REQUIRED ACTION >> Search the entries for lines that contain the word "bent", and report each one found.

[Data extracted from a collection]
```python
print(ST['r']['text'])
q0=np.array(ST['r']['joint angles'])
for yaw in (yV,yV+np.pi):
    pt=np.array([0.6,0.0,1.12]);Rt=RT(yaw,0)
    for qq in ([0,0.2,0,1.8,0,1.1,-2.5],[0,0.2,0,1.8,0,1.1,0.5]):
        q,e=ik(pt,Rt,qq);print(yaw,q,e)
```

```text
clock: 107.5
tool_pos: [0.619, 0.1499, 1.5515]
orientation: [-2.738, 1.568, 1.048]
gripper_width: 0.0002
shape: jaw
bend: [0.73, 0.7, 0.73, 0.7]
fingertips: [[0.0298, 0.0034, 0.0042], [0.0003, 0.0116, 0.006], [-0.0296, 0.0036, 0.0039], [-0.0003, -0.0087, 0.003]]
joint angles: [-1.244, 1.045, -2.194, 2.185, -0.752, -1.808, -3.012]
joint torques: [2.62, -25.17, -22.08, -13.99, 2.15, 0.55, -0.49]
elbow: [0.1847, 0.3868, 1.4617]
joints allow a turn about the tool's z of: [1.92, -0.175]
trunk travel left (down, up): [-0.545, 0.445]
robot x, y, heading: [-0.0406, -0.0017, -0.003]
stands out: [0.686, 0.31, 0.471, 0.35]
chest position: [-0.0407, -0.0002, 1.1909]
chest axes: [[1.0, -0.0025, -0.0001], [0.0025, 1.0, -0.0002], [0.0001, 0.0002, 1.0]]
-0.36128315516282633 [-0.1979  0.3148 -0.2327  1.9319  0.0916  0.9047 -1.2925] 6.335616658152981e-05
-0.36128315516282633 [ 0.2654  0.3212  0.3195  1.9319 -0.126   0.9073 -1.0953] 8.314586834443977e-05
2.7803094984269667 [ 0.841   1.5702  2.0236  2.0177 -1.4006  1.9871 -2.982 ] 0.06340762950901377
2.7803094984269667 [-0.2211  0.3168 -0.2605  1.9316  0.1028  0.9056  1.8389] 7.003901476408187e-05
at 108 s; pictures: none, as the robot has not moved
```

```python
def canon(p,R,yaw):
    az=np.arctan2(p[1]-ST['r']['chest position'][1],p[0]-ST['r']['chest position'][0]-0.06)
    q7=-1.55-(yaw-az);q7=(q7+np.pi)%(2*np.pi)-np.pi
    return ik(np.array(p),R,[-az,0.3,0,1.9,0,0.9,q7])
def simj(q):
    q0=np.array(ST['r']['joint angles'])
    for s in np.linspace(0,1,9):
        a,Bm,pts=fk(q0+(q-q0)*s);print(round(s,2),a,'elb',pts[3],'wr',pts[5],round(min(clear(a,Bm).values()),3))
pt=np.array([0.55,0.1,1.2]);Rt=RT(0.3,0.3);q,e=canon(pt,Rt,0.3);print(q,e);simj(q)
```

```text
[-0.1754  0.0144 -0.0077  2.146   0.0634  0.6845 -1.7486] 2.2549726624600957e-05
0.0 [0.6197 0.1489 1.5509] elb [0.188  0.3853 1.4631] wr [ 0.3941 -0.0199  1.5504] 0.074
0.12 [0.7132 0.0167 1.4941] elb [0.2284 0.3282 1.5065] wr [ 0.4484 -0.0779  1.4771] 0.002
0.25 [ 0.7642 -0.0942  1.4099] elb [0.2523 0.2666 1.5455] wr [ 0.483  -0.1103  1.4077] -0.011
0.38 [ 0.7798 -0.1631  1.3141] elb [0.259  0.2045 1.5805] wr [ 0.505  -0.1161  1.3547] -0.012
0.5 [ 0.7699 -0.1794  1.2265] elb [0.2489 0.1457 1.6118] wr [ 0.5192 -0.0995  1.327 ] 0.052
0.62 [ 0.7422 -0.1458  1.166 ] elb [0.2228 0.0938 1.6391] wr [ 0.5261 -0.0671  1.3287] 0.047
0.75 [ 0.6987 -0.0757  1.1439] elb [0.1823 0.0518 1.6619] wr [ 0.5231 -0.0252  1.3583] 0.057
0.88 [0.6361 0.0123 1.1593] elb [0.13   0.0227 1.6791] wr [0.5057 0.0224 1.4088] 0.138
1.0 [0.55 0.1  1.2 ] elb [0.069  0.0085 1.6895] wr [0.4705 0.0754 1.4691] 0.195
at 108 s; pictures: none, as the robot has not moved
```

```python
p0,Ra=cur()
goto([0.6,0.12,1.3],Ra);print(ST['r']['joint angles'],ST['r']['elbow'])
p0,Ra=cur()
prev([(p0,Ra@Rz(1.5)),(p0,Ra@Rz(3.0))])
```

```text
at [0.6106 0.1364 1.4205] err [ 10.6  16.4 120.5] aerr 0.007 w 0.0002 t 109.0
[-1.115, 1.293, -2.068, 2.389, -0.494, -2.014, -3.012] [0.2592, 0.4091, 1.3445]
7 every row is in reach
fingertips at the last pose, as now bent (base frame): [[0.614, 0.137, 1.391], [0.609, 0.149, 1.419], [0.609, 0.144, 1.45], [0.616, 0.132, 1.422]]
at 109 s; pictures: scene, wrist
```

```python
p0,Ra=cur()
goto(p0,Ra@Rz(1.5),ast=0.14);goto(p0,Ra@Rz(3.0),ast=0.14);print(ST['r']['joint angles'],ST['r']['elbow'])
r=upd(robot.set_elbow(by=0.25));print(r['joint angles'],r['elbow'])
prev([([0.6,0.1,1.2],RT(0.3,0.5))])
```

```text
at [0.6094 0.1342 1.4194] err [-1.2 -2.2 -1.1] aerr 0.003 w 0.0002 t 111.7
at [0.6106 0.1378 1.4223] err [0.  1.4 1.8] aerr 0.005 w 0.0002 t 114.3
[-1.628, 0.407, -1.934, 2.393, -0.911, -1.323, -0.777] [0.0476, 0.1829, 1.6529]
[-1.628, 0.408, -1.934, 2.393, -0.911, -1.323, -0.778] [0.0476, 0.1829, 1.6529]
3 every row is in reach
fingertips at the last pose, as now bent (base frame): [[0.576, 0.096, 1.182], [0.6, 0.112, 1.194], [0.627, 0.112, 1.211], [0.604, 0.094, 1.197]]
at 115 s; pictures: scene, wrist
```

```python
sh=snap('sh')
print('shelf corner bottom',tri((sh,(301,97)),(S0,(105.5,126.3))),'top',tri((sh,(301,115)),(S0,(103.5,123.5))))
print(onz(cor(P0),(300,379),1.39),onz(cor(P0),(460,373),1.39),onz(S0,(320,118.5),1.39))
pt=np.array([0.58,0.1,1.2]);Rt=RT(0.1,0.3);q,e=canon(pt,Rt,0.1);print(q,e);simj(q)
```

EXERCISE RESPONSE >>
fingertips at the last pose, as now bent (base frame): [[0.614, 0.137, 1.391], [0.609, 0.149, 1.419], [0.609, 0.144, 1.45], [0.616, 0.132, 1.422]]
fingertips at the last pose, as now bent (base frame): [[0.576, 0.096, 1.182], [0.6, 0.112, 1.194], [0.627, 0.112, 1.211], [0.604, 0.094, 1.197]]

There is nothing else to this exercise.